Il tuo ultimo sguardo sull’Africa

12 07 2017

 

 

Continuo a pensare a questo film criticatissimo e fischiato a Cannes, che non si tiene insieme tra scene d’amore disperato, ma hollywoodiano, e vita dei medici di frontiera in mezzo a sangue e atrocità di ogni genere. Il fatto è che forse nella mente di Sean Penn questo film non poteva e non doveva reggere, perché doveva delineare la distanza incolmabile tra un’Africa involuta su se stessa, in una spirale di violenza e povertà senza fine e l’Occidente che chiude semplicemente gli occhi sulle proprie responsabilità e si limita a gestire le emergenze. Chi tenta di fare qualcosa, come i due protagonisti, in ambiti diversi, potrà diventare solo uno dei tanti inutili martiri dei fronti di guerra oppure verrà risucchiato dalle mille iniziative benefiche che rappresentano semplicemente dei palliativi rispetto all’assenza di decisioni politiche ed economiche a livello planetario.
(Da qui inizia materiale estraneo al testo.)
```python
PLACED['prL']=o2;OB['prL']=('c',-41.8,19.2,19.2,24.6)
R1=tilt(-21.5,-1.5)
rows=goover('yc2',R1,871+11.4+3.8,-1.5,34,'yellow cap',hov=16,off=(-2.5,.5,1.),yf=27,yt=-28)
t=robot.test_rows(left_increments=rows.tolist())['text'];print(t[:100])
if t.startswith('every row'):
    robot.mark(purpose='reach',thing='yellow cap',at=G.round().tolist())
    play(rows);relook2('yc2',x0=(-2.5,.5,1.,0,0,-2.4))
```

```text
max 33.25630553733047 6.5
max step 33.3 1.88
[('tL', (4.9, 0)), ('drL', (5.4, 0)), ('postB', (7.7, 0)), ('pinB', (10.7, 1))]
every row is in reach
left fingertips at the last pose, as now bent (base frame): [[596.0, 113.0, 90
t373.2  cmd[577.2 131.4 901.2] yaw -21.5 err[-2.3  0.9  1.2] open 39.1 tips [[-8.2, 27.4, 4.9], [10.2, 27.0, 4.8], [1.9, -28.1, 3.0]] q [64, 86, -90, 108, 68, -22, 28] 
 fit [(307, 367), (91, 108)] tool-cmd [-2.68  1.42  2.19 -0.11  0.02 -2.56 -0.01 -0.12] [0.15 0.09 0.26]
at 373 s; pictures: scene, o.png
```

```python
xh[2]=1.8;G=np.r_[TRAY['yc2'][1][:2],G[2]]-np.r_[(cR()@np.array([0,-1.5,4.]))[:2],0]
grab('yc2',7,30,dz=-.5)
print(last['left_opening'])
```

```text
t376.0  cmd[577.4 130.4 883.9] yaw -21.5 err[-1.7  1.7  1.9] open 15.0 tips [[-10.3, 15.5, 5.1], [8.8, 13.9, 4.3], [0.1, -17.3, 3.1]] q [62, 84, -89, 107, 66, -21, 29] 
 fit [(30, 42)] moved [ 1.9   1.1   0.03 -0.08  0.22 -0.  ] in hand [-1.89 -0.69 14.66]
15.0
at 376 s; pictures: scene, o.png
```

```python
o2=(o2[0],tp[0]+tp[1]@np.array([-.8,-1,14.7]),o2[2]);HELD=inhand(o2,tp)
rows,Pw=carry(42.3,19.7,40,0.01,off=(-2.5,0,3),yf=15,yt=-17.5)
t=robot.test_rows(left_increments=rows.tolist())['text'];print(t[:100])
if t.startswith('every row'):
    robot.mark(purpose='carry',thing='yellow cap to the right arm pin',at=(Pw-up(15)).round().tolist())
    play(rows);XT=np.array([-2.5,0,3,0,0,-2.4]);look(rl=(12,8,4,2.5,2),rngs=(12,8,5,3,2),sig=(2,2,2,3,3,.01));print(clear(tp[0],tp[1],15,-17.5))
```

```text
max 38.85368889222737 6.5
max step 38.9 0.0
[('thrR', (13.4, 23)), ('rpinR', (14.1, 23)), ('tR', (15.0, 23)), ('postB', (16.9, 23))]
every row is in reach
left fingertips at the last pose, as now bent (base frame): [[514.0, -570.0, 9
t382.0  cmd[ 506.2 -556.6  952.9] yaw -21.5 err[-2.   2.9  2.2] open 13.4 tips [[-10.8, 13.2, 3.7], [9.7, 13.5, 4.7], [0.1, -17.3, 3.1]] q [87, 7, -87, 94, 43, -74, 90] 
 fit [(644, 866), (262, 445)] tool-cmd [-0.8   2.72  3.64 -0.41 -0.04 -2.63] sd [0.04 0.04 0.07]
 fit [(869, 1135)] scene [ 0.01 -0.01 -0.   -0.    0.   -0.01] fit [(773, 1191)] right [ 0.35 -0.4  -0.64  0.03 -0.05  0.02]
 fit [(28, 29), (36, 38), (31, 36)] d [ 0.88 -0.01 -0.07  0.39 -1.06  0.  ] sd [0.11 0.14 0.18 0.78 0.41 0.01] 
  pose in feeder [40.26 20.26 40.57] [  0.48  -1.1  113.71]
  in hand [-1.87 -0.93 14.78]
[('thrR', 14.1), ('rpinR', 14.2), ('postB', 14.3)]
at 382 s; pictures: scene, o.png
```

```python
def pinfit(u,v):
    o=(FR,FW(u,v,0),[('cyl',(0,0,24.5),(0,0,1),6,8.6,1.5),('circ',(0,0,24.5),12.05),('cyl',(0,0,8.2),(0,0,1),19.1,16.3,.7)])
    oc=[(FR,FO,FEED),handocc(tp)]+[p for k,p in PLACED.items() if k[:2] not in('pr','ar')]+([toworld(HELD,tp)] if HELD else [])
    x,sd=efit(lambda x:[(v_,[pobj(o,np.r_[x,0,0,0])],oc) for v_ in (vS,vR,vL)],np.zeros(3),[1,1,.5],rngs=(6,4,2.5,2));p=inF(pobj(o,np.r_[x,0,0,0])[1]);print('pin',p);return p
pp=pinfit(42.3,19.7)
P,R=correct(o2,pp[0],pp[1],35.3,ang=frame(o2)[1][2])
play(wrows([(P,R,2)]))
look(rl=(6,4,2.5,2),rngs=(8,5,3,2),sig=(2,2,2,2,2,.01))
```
Due facce della stessa medaglia, armati di tanta buona volontà, ma che appaiono fuori luogo, come se con un cucchiaino da caffé si cercasse di svuotare l’oceano… I paesaggi africani bellissimi e crudeli come la natura fanno da sfondo dissonante e complementare all’orrore di cui gli uomini si rivelano capaci. La sensazione di impotenza fa semplicemente fuggire via. Chi, invece, vorrà restare a vivere in Africa e non andarsene, rinunciando, in un certo senso, alla propria vita da occidentale, subirà inevitabilmente la stessa sorte della popolazione martoriata.